Yield: 8 servings (serving size: 1 slice)

Ingredients

  • 1  tablespoon  extra-virgin olive oil, divided
  • 2  cups  thinly vertically sliced onion
  • 2  cups  (2-inch) slices asparagus (about 1/2 pound)
  • 1  tablespoon  thinly sliced ready-to-use sun-dried tomatoes
  • 1/8  teaspoon  salt
  • 1  (8-ounce) portion fresh pizza dough
  • 3/4  cup  (3 ounces) shredded fontina cheese
  • 1 1/2  teaspoons  fresh oregano leaves
  • 1/4  teaspoon  freshly ground black pepper

Preparation

1. Prepare grill to medium-high heat.

2. Heat 2 teaspoons oil in a large nonstick skillet over medium-high heat.

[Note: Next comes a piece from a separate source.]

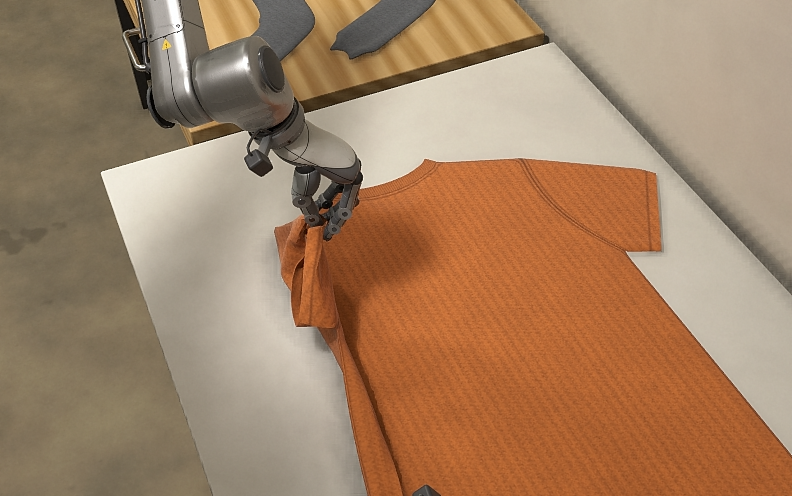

Add onion to pan; sauté 5 minutes. Reduce heat to medium-low; cook 5 minutes or until browned. Add asparagus to pan; cook 5 minutes or until asparagus is crisp-tender. Stir in tomatoes and salt.

3. Roll dough into a 12-inch circle on a lightly floured surface; brush each side of dough with 1/2 teaspoon remaining oil.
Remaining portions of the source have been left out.